Almost two-thirds of investors are planning to make new private equity investments in the first half of 2012, the latest Preqin research reveals.
The results of the most recent Preqin Investor Outlook: Private Equity found that although investors remain cautious, almost three-quarters are planning to make new commitments in the coming 12 months.
Fund managers that are planning to launch funds during 2012 can be further buoyed by news that 84% of investors that are planning to actively commit to funds in 2012 will consider forming new relationships this year, while 46% will consider investing in a fund before it holds a first close.
However, it is clear that the investor universe remains cautious, and just 18% will readily invest with first-time fund managers, while 55% will not consider investing in such funds.

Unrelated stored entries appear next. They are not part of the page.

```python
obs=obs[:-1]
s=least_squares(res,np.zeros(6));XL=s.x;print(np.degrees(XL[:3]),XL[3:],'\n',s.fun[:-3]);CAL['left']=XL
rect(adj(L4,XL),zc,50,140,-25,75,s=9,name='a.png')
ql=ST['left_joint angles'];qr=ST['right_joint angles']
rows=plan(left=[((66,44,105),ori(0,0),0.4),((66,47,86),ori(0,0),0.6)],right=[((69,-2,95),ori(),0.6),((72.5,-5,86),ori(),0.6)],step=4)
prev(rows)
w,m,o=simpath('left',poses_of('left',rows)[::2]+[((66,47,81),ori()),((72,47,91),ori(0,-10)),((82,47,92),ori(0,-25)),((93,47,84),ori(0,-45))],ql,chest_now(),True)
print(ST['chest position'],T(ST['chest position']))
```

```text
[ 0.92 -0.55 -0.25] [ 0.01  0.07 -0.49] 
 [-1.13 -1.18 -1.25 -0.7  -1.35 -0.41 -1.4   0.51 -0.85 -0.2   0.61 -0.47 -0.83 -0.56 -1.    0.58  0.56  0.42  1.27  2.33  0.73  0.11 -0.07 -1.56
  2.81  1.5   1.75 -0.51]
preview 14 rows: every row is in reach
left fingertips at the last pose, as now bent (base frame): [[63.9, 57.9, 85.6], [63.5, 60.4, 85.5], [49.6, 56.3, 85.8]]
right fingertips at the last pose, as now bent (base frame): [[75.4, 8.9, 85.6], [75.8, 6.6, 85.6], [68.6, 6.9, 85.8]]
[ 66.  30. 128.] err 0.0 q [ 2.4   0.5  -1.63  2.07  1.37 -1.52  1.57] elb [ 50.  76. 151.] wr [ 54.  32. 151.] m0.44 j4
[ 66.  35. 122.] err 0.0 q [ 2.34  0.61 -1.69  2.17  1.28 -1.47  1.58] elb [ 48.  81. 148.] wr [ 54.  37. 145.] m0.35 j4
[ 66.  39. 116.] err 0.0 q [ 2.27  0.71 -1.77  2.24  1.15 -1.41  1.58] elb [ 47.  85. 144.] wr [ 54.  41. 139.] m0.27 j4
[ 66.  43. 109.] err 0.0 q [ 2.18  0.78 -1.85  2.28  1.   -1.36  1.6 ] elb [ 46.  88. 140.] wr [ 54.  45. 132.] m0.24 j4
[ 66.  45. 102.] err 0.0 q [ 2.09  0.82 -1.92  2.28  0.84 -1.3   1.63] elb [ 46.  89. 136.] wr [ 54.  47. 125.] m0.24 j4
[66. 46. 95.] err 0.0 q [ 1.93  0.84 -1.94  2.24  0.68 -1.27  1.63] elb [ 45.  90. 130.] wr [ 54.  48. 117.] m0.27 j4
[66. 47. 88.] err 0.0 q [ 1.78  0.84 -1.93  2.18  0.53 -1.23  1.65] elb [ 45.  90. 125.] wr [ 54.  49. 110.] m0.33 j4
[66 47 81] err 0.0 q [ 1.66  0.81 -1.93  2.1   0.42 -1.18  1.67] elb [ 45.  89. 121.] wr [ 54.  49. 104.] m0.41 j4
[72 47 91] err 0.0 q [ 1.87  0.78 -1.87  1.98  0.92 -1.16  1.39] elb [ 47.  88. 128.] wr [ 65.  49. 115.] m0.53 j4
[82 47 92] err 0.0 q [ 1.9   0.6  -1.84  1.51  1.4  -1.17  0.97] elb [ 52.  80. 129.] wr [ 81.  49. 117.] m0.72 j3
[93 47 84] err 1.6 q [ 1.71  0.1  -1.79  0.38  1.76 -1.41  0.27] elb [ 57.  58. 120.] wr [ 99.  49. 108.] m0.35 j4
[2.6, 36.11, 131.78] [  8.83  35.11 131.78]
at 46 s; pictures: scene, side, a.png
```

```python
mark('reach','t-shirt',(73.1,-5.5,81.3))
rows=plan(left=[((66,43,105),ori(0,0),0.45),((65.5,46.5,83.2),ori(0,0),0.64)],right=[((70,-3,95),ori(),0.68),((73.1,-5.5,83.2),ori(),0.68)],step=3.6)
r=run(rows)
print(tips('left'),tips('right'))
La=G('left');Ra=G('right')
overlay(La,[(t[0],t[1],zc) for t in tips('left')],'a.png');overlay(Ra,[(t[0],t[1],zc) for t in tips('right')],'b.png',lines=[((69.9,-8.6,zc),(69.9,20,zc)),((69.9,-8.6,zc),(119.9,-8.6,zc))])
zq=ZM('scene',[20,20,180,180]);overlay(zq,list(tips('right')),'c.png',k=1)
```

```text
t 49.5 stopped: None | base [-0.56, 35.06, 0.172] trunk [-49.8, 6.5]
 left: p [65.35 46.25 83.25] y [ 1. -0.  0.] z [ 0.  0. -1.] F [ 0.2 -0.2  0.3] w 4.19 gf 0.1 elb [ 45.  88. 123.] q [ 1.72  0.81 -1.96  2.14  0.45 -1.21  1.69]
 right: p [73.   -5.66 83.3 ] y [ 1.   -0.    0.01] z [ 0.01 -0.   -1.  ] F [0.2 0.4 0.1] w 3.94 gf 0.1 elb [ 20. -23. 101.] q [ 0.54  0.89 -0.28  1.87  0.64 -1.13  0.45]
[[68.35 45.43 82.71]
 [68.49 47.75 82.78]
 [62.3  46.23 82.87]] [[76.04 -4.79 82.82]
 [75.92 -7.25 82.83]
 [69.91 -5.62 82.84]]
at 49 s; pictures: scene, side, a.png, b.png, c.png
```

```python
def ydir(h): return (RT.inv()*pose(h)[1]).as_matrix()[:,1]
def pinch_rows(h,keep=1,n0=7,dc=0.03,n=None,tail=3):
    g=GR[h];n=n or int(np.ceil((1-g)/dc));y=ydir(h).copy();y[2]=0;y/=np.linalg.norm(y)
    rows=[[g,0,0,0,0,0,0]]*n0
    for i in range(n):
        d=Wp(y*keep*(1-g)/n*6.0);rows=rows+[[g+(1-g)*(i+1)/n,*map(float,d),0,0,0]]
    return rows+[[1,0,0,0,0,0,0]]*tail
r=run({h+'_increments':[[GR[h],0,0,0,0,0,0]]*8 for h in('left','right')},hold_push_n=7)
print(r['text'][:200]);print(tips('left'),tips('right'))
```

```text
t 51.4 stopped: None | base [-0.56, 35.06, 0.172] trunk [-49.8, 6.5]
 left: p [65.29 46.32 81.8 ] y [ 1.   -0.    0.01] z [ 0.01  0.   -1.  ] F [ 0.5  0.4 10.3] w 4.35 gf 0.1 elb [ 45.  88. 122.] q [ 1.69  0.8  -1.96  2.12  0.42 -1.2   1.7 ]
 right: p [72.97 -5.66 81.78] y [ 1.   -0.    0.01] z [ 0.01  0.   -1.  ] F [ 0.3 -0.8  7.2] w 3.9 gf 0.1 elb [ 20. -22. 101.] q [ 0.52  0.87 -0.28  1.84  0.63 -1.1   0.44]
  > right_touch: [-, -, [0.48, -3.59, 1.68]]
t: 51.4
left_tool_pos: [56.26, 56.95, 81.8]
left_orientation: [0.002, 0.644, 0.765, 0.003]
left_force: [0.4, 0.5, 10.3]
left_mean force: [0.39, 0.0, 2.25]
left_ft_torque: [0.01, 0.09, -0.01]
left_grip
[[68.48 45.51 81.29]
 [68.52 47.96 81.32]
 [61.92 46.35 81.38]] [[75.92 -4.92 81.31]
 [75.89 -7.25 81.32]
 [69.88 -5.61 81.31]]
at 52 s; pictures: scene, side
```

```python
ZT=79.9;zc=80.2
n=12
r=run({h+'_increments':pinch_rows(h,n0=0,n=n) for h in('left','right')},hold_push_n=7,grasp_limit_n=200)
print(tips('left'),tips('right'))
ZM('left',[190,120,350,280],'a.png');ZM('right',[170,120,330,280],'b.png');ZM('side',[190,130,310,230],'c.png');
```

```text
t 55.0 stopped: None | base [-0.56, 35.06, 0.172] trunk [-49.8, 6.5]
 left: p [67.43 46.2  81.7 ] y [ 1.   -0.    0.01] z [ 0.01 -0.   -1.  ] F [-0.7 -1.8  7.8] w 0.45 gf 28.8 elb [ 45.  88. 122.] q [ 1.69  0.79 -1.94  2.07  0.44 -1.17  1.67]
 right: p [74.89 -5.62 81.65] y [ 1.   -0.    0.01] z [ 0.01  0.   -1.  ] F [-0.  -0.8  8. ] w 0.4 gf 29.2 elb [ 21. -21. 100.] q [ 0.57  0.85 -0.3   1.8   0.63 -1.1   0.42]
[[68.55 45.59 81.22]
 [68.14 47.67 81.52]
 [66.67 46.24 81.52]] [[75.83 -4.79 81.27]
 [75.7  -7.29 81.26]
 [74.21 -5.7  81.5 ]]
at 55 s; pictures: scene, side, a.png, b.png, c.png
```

Some 35% of investors are below their target allocations to the asset class. 66% of investors made new commitments in 2011, an increase of eight percentage points on the proportion that made new investments in 2010.
42% of European investors in private equity are below their target allocations, compared to 14% of North American investors.
6% of investors feel that private equity fund investments have exceeded their expectations, while 75% feel that their expectations have been met.
63% of investors expect their private equity investments to achieve returns in excess of 400 basis points over public markets.
60% of investors believe that Asia is offering the best opportunities for investment, while 42% feel the same about North America.
76% will consider investing in emerging markets.
The proportion of investors citing India as an attractive region in which to invest has fallen by 23 percentage points from December 2010, from 35% to 12%.
27% of LPs plan to increase their allocations to private equity in the longer term.
“2011 was a year of two halves for private equity; fundraising was strong in the first half, before falling in the last six months of the year as the eurozone crisis began to unfold,” says Emma Dineen, manager, Private Equity Investor Data, Preqin. “Despite the difficulties, the Preqin study shows that investors do remain positive about the asset class, and with significant numbers currently below their target allocations, and just under three-quarters planning to make new commitments in the coming year, it is likely that fundraising will improve somewhat over the course of 2012.
“However, more than 1,800 vehicles are currently on the road and more are set to be launched in the coming months, so the market will remain extremely competitive. It will be vitally important for fund managers to present investors with a compelling investment opportunity with LP-friendly terms and conditions to be in with a chance of raising capital for their vehicles.”